My noble friend Lord Colnbrook referred to loss of earnings. In cases where loss of earnings or special expenses are payable, the expectation is that the basic tariff payment will be made as soon as possible—that is, of course, once eligibility has been determined—rather than waiting for a loss of earnings assessment which, as my noble friend will know, could take more time. However, we take the point about paying people as quickly as possible.

The noble Lord, Lord Ewing, referred to the tariff scheme and said that it was not quicker than the common law damages scheme. As my noble friend Lord Campbell of Alloway, said, it is not possible to make proper comparisons on the basis of one year's experience of the tariff scheme, especially as the scheme was under challenge at the time. Priority was given to dealing with the backlog, which I am sure the noble Lord would agree was the right thing to do, of cases under the old scheme. Therefore, until the tariff scheme stands alone and the old scheme cases have been dealt with, it will not be possible to make proper comparisons. However, we are confident that the scheme will deliver speedier payments to most victims and we believe that there has been some support for that in the Chamber this afternoon.

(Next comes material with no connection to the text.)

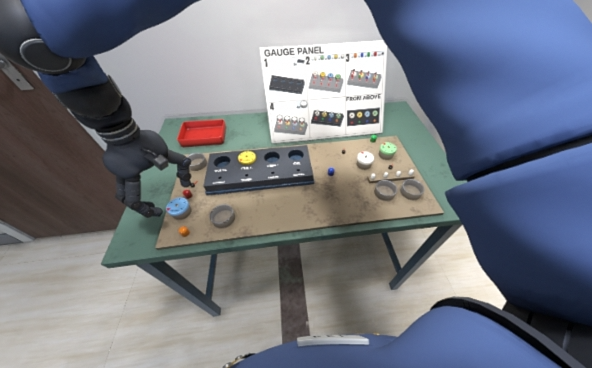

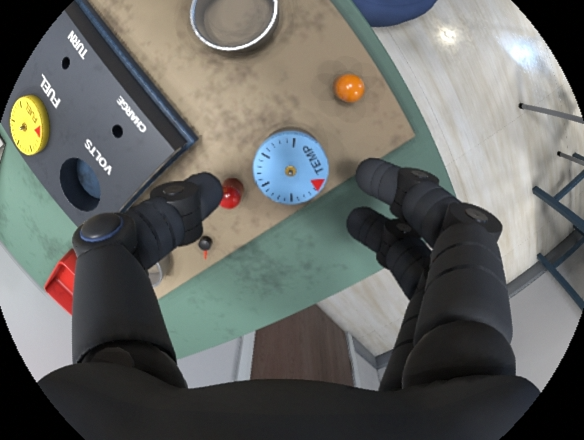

The noble Lord, Lord Macaulay of Bragar, asked if members of the existing board would become members of the new panel. Well, we expect to invite some members of the existing board to become members of the new panel as, indeed, happened with the tariff scheme which operated last year. We shall, of course, be inviting people from a wider range of backgrounds to become members. Therefore, it is not quite the "horror house" that I believe the noble Lord described during the course of his speech.

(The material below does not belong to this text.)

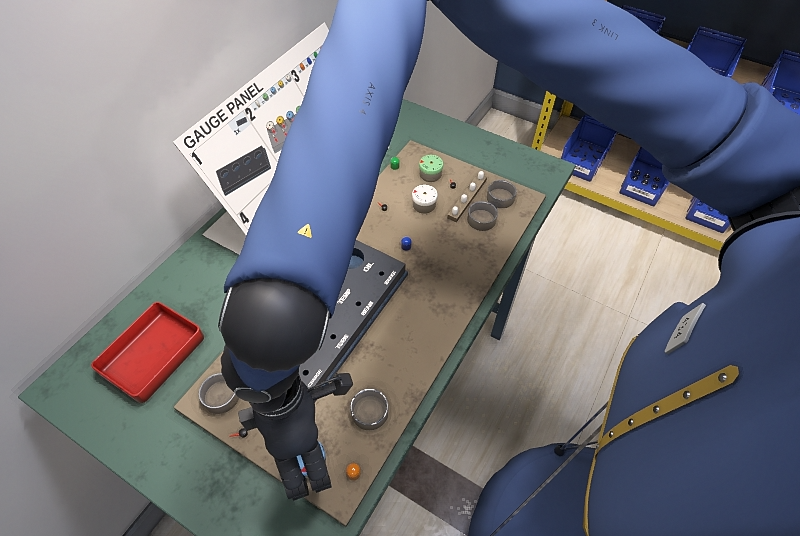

As regards my noble friend Lord Campbell of Alloway, perhaps I may say, first, how very good it is to see him in his seat today following a very recent operation. Indeed, my noble friend returned to active duties in the House with unseemly haste. We wish him well as he recovers to full fitness.

Noble Lords: Hear, hear!

Baroness Blatch: My Lords, I am grateful to my noble friend, first, for what he said about the Bill; and, secondly, for the important point that he made. Any government have to balance competing interests—that is, those of the victim in this case and, of course, those who must fund the scheme, the taxpayers. However, as my noble friend said, the scheme remains the most generous one in the world.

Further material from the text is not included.